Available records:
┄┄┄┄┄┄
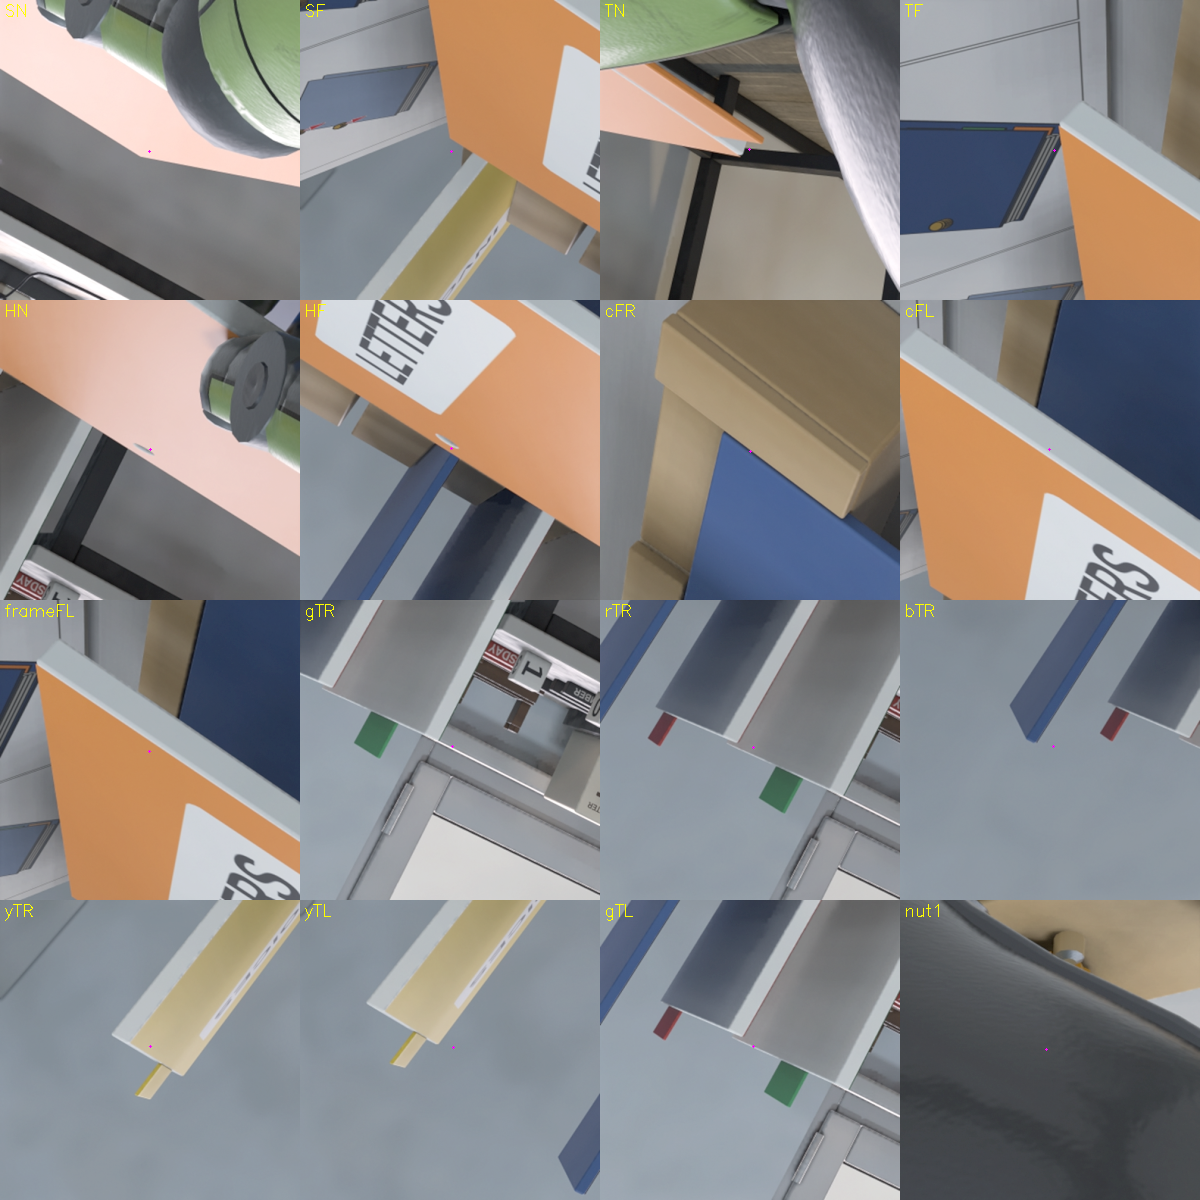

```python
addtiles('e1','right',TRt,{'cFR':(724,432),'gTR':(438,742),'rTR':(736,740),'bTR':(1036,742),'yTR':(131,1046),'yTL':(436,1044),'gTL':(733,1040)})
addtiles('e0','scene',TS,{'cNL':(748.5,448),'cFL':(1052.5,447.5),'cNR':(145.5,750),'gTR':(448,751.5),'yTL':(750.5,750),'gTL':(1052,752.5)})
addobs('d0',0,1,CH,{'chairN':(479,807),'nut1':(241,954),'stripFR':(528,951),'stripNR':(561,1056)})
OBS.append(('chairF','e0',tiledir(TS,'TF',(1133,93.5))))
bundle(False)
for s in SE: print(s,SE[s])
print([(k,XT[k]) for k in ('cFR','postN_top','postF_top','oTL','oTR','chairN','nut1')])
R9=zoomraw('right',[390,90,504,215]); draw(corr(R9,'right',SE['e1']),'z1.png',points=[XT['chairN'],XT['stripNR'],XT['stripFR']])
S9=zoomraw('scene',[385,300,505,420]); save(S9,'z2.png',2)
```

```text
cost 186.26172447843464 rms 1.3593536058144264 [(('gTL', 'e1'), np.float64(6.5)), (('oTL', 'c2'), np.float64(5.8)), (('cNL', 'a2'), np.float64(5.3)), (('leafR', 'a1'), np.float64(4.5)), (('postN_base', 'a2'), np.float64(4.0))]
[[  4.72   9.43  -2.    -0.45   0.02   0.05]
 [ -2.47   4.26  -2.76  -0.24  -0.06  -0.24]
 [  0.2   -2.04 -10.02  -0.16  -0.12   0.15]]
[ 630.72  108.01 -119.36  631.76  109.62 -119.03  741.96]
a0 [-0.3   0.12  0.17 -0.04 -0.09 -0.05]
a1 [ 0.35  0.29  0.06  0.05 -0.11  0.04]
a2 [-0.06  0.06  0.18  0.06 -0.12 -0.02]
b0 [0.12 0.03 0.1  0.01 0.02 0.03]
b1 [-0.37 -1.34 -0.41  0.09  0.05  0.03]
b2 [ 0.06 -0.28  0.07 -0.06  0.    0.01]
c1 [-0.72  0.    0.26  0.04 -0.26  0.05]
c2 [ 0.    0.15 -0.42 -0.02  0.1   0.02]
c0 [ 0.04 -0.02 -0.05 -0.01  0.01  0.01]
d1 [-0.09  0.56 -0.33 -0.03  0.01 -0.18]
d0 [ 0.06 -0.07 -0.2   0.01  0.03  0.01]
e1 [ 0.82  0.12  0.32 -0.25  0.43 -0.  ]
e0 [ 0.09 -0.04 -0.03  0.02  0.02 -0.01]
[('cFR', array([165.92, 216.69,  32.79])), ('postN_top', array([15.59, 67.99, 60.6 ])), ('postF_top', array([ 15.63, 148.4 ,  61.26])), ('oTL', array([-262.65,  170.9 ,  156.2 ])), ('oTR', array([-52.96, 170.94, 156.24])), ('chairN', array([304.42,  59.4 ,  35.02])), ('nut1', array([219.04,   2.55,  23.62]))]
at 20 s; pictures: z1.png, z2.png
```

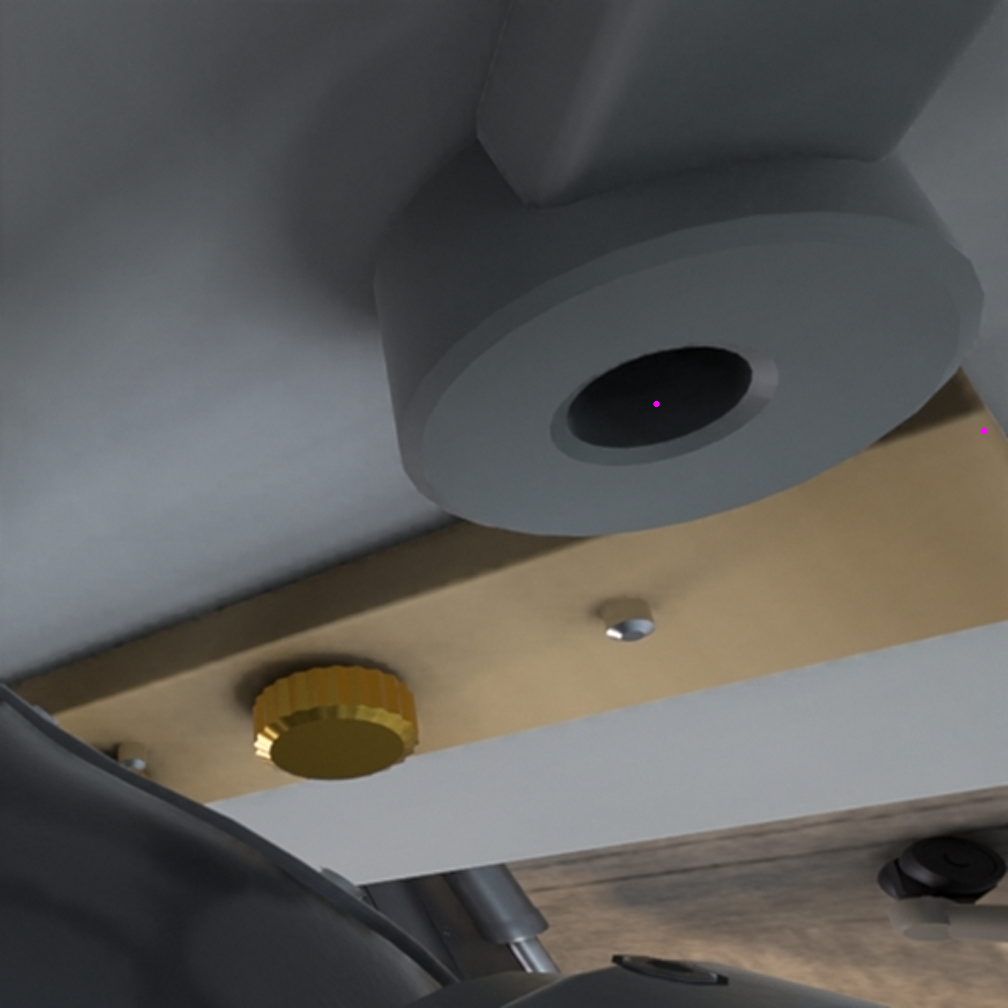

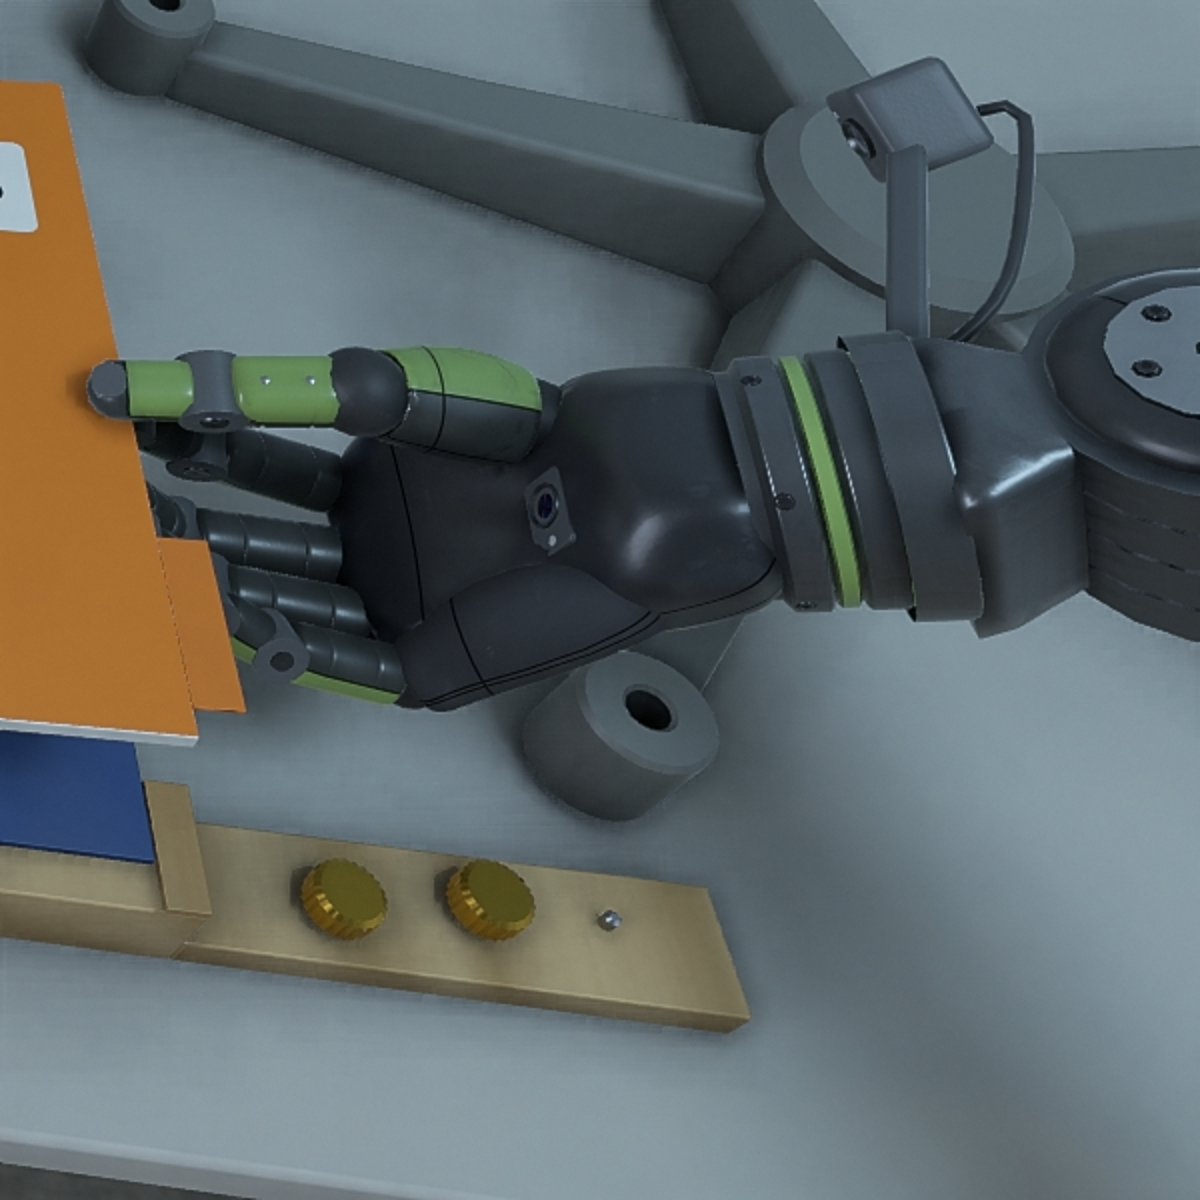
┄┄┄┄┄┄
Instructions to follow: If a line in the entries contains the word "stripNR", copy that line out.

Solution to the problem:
addobs('d0',0,1,CH,{'chairN':(479,807),'nut1':(241,954),'stripFR':(528,951),'stripNR':(561,1056)})
R9=zoomraw('right',[390,90,504,215]); draw(corr(R9,'right',SE['e1']),'z1.png',points=[XT['chairN'],XT['stripNR'],XT['stripFR']])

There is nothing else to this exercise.